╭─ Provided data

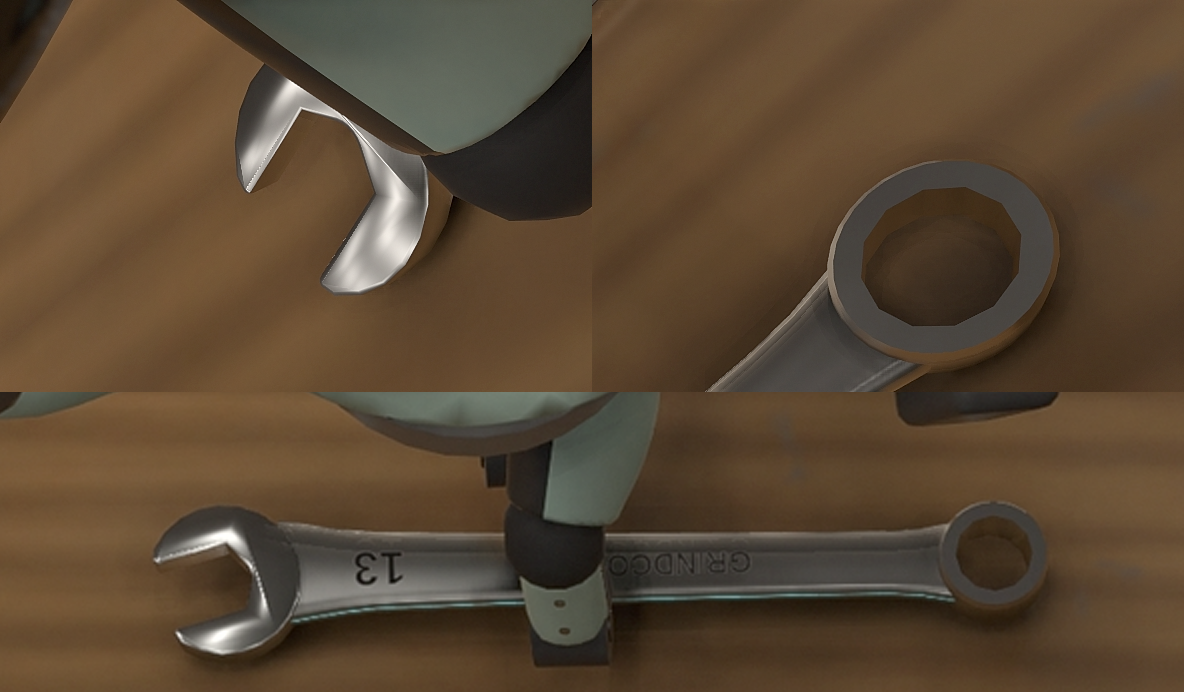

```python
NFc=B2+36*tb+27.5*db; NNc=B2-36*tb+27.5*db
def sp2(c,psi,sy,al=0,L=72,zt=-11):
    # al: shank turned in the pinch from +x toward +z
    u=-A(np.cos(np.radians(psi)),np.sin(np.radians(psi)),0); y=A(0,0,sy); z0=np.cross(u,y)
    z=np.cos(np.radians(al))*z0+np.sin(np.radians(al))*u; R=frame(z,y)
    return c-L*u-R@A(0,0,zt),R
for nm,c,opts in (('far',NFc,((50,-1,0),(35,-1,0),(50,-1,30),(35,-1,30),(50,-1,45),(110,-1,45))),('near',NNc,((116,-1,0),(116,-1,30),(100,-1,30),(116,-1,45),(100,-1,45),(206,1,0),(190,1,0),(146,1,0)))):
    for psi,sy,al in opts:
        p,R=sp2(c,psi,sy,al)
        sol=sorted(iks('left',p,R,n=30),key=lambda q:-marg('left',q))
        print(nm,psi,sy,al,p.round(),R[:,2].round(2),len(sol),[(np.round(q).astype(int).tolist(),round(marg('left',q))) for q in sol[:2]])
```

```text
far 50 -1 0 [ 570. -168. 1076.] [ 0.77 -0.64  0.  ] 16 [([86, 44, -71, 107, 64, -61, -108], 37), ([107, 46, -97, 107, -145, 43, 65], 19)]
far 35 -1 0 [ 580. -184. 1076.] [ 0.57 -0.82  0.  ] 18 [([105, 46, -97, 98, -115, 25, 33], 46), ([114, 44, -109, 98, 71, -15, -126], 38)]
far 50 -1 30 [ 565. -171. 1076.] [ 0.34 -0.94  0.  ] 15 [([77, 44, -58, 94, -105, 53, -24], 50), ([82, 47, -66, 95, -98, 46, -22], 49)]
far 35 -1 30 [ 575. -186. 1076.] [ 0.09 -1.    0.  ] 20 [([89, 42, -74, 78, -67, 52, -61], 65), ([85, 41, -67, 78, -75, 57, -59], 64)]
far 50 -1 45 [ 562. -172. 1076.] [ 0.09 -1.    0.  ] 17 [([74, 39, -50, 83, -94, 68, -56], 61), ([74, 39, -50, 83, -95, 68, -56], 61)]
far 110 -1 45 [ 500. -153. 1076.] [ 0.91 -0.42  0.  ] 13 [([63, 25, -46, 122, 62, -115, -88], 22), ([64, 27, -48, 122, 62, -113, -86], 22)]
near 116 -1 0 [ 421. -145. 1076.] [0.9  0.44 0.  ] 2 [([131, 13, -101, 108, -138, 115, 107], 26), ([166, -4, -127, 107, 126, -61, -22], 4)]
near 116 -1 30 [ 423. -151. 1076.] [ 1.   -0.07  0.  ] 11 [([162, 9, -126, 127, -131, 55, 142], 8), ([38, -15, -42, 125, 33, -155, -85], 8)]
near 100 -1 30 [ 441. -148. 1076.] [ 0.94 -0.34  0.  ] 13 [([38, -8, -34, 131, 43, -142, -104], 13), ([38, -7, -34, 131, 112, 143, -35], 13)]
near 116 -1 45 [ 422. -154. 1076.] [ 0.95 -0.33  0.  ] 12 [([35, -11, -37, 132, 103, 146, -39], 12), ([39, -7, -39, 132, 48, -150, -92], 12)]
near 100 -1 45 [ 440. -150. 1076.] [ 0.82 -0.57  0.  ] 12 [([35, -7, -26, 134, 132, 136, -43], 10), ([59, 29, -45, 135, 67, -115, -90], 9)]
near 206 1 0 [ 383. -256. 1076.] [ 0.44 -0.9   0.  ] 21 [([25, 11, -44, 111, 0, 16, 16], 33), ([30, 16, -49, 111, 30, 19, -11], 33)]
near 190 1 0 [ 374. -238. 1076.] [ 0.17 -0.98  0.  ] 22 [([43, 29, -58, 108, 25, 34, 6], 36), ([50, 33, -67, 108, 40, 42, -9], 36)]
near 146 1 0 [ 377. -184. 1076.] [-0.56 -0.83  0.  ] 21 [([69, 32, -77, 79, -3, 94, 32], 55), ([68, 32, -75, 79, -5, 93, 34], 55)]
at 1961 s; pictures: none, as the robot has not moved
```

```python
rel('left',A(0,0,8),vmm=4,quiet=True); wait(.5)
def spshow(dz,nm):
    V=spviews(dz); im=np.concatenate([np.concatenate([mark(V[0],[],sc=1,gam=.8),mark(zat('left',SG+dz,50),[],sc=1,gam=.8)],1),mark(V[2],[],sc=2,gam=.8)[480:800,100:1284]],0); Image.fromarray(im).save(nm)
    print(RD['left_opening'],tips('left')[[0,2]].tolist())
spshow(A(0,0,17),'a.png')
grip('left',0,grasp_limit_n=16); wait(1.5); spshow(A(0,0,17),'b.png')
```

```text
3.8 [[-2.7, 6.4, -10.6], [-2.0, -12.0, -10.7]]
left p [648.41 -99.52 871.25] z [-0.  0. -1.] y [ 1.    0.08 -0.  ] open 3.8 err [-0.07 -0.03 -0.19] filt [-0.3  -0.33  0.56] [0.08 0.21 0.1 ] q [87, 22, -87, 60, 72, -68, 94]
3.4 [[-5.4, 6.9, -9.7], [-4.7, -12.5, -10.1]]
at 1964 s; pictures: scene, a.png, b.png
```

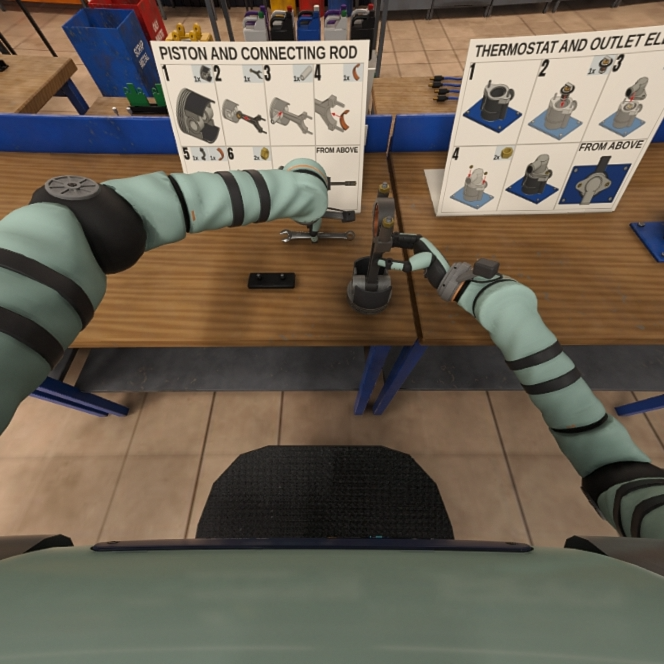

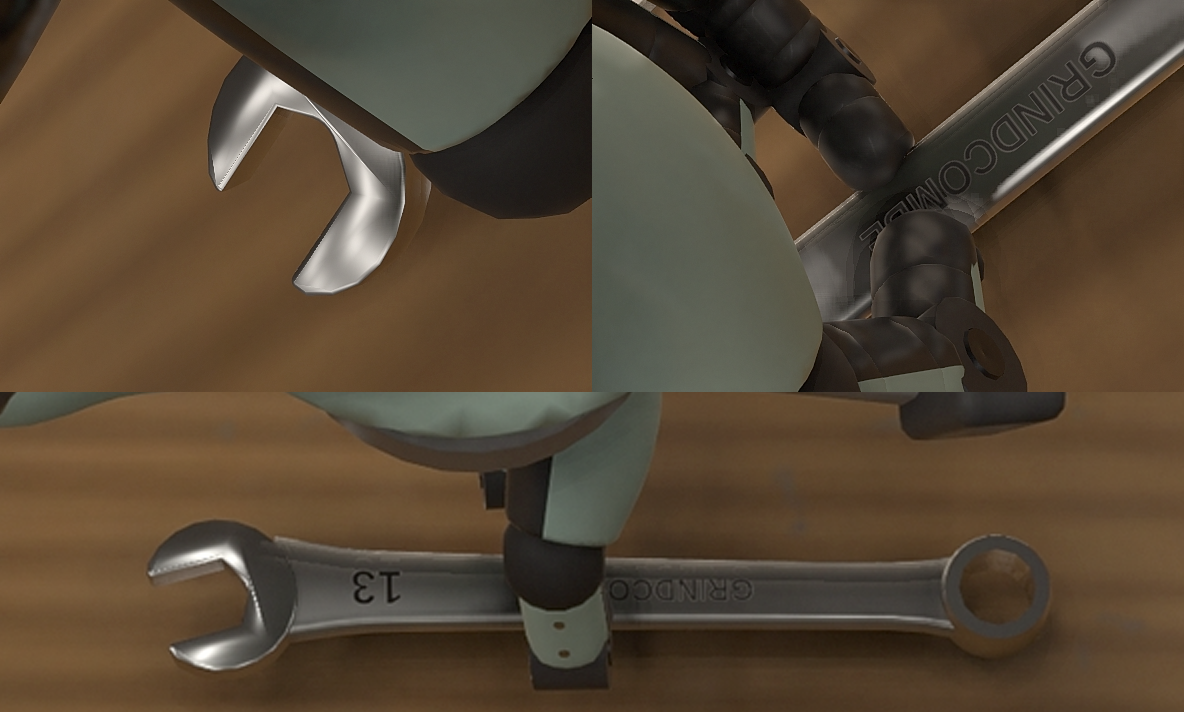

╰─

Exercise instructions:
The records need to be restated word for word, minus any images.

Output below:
```python
NFc=B2+36*tb+27.5*db; NNc=B2-36*tb+27.5*db
def sp2(c,psi,sy,al=0,L=72,zt=-11):
    # al: shank turned in the pinch from +x toward +z
    u=-A(np.cos(np.radians(psi)),np.sin(np.radians(psi)),0); y=A(0,0,sy); z0=np.cross(u,y)
    z=np.cos(np.radians(al))*z0+np.sin(np.radians(al))*u; R=frame(z,y)
    return c-L*u-R@A(0,0,zt),R
for nm,c,opts in (('far',NFc,((50,-1,0),(35,-1,0),(50,-1,30),(35,-1,30),(50,-1,45),(110,-1,45))),('near',NNc,((116,-1,0),(116,-1,30),(100,-1,30),(116,-1,45),(100,-1,45),(206,1,0),(190,1,0),(146,1,0)))):
    for psi,sy,al in opts:
        p,R=sp2(c,psi,sy,al)
        sol=sorted(iks('left',p,R,n=30),key=lambda q:-marg('left',q))
        print(nm,psi,sy,al,p.round(),R[:,2].round(2),len(sol),[(np.round(q).astype(int).tolist(),round(marg('left',q))) for q in sol[:2]])
```

```text
far 50 -1 0 [ 570. -168. 1076.] [ 0.77 -0.64  0.  ] 16 [([86, 44, -71, 107, 64, -61, -108], 37), ([107, 46, -97, 107, -145, 43, 65], 19)]
far 35 -1 0 [ 580. -184. 1076.] [ 0.57 -0.82  0.  ] 18 [([105, 46, -97, 98, -115, 25, 33], 46), ([114, 44, -109, 98, 71, -15, -126], 38)]
far 50 -1 30 [ 565. -171. 1076.] [ 0.34 -0.94  0.  ] 15 [([77, 44, -58, 94, -105, 53, -24], 50), ([82, 47, -66, 95, -98, 46, -22], 49)]
far 35 -1 30 [ 575. -186. 1076.] [ 0.09 -1.    0.  ] 20 [([89, 42, -74, 78, -67, 52, -61], 65), ([85, 41, -67, 78, -75, 57, -59], 64)]
far 50 -1 45 [ 562. -172. 1076.] [ 0.09 -1.    0.  ] 17 [([74, 39, -50, 83, -94, 68, -56], 61), ([74, 39, -50, 83, -95, 68, -56], 61)]
far 110 -1 45 [ 500. -153. 1076.] [ 0.91 -0.42  0.  ] 13 [([63, 25, -46, 122, 62, -115, -88], 22), ([64, 27, -48, 122, 62, -113, -86], 22)]
near 116 -1 0 [ 421. -145. 1076.] [0.9  0.44 0.  ] 2 [([131, 13, -101, 108, -138, 115, 107], 26), ([166, -4, -127, 107, 126, -61, -22], 4)]
near 116 -1 30 [ 423. -151. 1076.] [ 1.   -0.07  0.  ] 11 [([162, 9, -126, 127, -131, 55, 142], 8), ([38, -15, -42, 125, 33, -155, -85], 8)]
near 100 -1 30 [ 441. -148. 1076.] [ 0.94 -0.34  0.  ] 13 [([38, -8, -34, 131, 43, -142, -104], 13), ([38, -7, -34, 131, 112, 143, -35], 13)]
near 116 -1 45 [ 422. -154. 1076.] [ 0.95 -0.33  0.  ] 12 [([35, -11, -37, 132, 103, 146, -39], 12), ([39, -7, -39, 132, 48, -150, -92], 12)]
near 100 -1 45 [ 440. -150. 1076.] [ 0.82 -0.57  0.  ] 12 [([35, -7, -26, 134, 132, 136, -43], 10), ([59, 29, -45, 135, 67, -115, -90], 9)]
near 206 1 0 [ 383. -256. 1076.] [ 0.44 -0.9   0.  ] 21 [([25, 11, -44, 111, 0, 16, 16], 33), ([30, 16, -49, 111, 30, 19, -11], 33)]
near 190 1 0 [ 374. -238. 1076.] [ 0.17 -0.98  0.  ] 22 [([43, 29, -58, 108, 25, 34, 6], 36), ([50, 33, -67, 108, 40, 42, -9], 36)]
near 146 1 0 [ 377. -184. 1076.] [-0.56 -0.83  0.  ] 21 [([69, 32, -77, 79, -3, 94, 32], 55), ([68, 32, -75, 79, -5, 93, 34], 55)]
at 1961 s; pictures: none, as the robot has not moved
```

```python
rel('left',A(0,0,8),vmm=4,quiet=True); wait(.5)
def spshow(dz,nm):
    V=spviews(dz); im=np.concatenate([np.concatenate([mark(V[0],[],sc=1,gam=.8),mark(zat('left',SG+dz,50),[],sc=1,gam=.8)],1),mark(V[2],[],sc=2,gam=.8)[480:800,100:1284]],0); Image.fromarray(im).save(nm)
    print(RD['left_opening'],tips('left')[[0,2]].tolist())
spshow(A(0,0,17),'a.png')
grip('left',0,grasp_limit_n=16); wait(1.5); spshow(A(0,0,17),'b.png')
```

```text
3.8 [[-2.7, 6.4, -10.6], [-2.0, -12.0, -10.7]]
left p [648.41 -99.52 871.25] z [-0.  0. -1.] y [ 1.    0.08 -0.  ] open 3.8 err [-0.07 -0.03 -0.19] filt [-0.3  -0.33  0.56] [0.08 0.21 0.1 ] q [87, 22, -87, 60, 72, -68, 94]
3.4 [[-5.4, 6.9, -9.7], [-4.7, -12.5, -10.1]]
at 1964 s; pictures: scene, a.png, b.png
```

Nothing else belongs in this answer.